Despite that, such people, in Renfrew’s opinion, ought to be studied by animal behaviourists. In effect, they ought to be classified as sub-human. Outwardly looking like us, they are not us inwardly. He goes further. As if from the pages of Mein Kampf, hunter-gatherers are ranked organisationally below the “social insects, including mound-building termites”.
Why such an asinine assessment?

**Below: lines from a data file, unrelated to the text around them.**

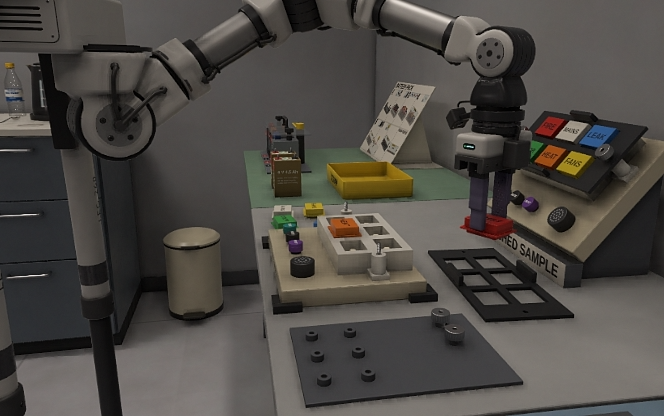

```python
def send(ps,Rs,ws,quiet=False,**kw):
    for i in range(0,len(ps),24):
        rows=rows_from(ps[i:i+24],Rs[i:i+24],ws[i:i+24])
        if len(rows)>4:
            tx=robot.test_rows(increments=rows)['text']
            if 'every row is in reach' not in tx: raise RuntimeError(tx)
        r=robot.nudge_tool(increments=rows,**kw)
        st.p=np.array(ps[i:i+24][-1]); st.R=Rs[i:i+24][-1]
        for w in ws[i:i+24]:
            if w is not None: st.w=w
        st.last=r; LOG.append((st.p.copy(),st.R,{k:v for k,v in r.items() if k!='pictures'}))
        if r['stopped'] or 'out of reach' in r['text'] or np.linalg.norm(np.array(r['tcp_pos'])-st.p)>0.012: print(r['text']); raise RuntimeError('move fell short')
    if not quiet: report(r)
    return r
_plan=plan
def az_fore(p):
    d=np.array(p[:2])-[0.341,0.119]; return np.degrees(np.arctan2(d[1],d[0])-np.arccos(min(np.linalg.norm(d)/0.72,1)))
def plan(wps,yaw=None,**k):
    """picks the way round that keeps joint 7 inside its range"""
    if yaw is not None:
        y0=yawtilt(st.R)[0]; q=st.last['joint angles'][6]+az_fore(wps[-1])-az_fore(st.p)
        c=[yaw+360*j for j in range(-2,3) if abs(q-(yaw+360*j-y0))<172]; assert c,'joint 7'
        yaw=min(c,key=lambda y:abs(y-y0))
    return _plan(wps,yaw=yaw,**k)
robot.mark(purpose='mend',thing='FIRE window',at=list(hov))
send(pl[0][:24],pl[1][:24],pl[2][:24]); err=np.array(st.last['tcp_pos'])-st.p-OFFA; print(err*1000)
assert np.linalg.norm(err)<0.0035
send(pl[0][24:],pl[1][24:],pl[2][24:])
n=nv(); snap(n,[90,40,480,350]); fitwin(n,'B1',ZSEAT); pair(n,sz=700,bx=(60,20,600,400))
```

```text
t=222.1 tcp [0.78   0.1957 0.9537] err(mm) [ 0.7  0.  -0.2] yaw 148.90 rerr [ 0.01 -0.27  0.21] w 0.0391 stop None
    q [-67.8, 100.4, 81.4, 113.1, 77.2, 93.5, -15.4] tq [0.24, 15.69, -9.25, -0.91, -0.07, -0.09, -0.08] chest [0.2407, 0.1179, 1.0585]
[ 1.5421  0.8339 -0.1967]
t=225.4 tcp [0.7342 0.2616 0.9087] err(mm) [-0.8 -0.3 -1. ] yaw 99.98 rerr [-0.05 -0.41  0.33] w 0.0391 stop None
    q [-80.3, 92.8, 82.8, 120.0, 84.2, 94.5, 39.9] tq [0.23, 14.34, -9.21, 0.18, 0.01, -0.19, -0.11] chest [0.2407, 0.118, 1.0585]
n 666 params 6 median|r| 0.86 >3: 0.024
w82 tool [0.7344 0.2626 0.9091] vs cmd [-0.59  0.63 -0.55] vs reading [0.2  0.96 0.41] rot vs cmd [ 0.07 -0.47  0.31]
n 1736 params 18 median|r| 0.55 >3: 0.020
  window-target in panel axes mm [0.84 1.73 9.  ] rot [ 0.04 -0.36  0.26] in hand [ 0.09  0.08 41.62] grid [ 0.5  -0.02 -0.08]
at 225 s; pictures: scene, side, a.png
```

Apart from an abiding high Tory affection for the British empire and its patronising attitude towards the ‘childish’ native peoples, there is the seductive, widely held, but erroneous assumption that human intelligence undergoes linear progress and therefore, the further back one goes, the less intelligent people will be.

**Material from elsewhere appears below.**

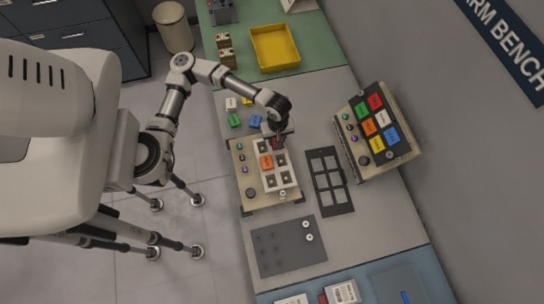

In my opinion, Stephen Jay Gould convincingly demolished all such claims with his brilliantly argued book The mismeasure of man (1981). Fundamentally they result, he says, from a “deeply held prejudice” - namely equating biological evolution (ie, adaptation) with cultural progress. Note: evolution is not conceptually synonymous with progress.

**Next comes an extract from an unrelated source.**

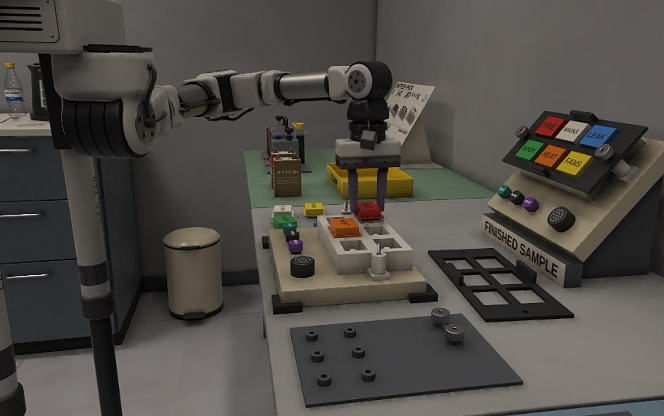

The large brain is the biological basis for human intelligence and, with that, culture and cultural transmission. But, once culture and cultural transmission was in place, it ran ahead with little or no reference to Darwinian processes and genetics. We know that culture can progress at extraordinary speed (it can also go into a tumbling reverse). Hence differences between groups of people - ancient and modern - need to be explained in the realm of culture, not biology.
The eugenical agenda of Renfrew and his ilk - conscious or unconscious - is pretty transparent. Flatteringly, contemporary humans might be placed on a higher plane than fellow Homo sapiens in the past. Yet, even if only by implication, the western upper classes are classified as innately superior. Gregory Cochran and Henry Harpending give this story a particular ethnic twist with the claim that Ashkenazi Jews have the highest IQ of any ethnic group because of their “success in white-collar occupations” - a caste position with origins in medieval Europe. But it amounts to the same thing. Hunter-gatherers, past and present, are classified as stupid and innately inferior.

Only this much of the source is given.